Author Topic: Messing with WOF Tables  (Read 12714 times)

ejfluhr

  • Newbie
  • *
  • Posts: 48
  • Karma: +6/-0
    • View Profile
Re: Messing with WOF Tables
« Reply #15 on: March 21, 2025, 05:24:04 pm »
Quote
Ah-ha. So that's why VRATIO_INDEX is always 0-23 and VRATIO_STEP is always exactly 1/24 to 3 figures. VRATIO_STEP is always 0.0409 to account for rounding in VRATIO_STEP to ensure that 23*VRATIO_STEP + VRATIO_START == 1. So really, VRATIO_INDEX is the easier to follow number since it's just the number of active cores. And for a 16 core CPU, one should be able to ignore any VRATIO_INDEX > 15, as 0-15 cover 1-16 active cores, right?

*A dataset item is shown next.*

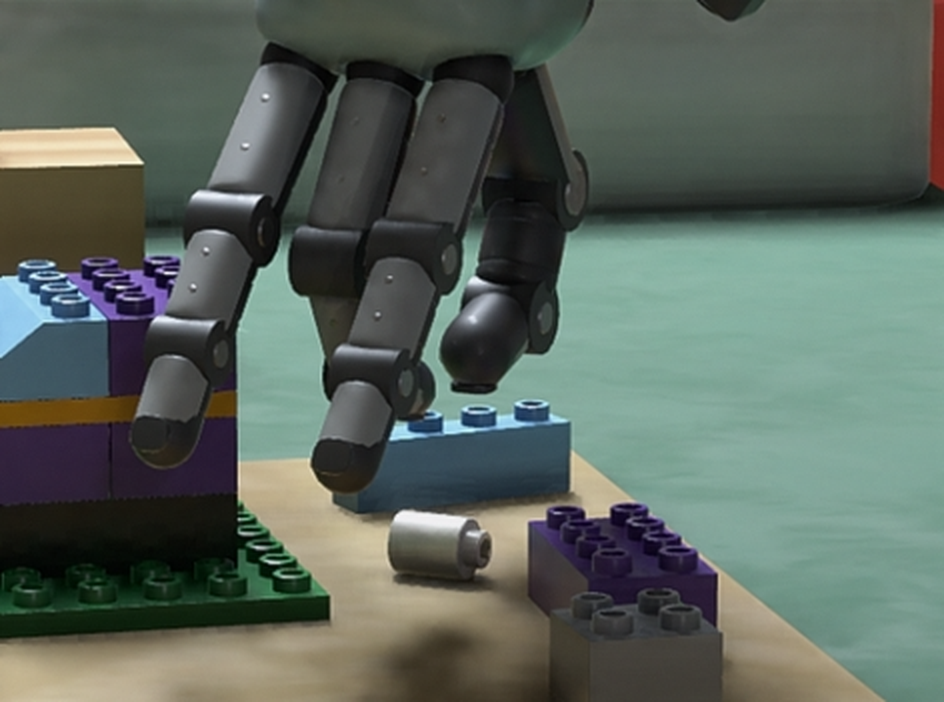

I don't know for sure, but I don't think it works that way.  Rather the index is set up to handle 24 cores, but if the particular processor has < 24 cores, the denominator of that ratio becomes the number of valid cores.  So a 16-core part would be 16/16=1.0, but if 1 core was stopped then the ratio would be 15/16=0.9375 which would then get rounded up the nearest VRATIO point so 23/24.  If 14 cores were active, the ratio 14/16=0.875 would math out to exactly the same as 21/24=0.875 so no rounding needed.

Quote
I had thought it was the case where if 2 active cores in a quad had requested frequencies of 2200 and 1800 then the quad (and thus both cores) would run at 2200MHz.

It is true that all cores in the same quad have to run at the same frequency, and I believe you are correct that the highest-requested frequency wins.  Different quads have the capability to run at different frequencies if implemented by that Linux so, if it's reporting different frequencies aligned with different quads, that could be real.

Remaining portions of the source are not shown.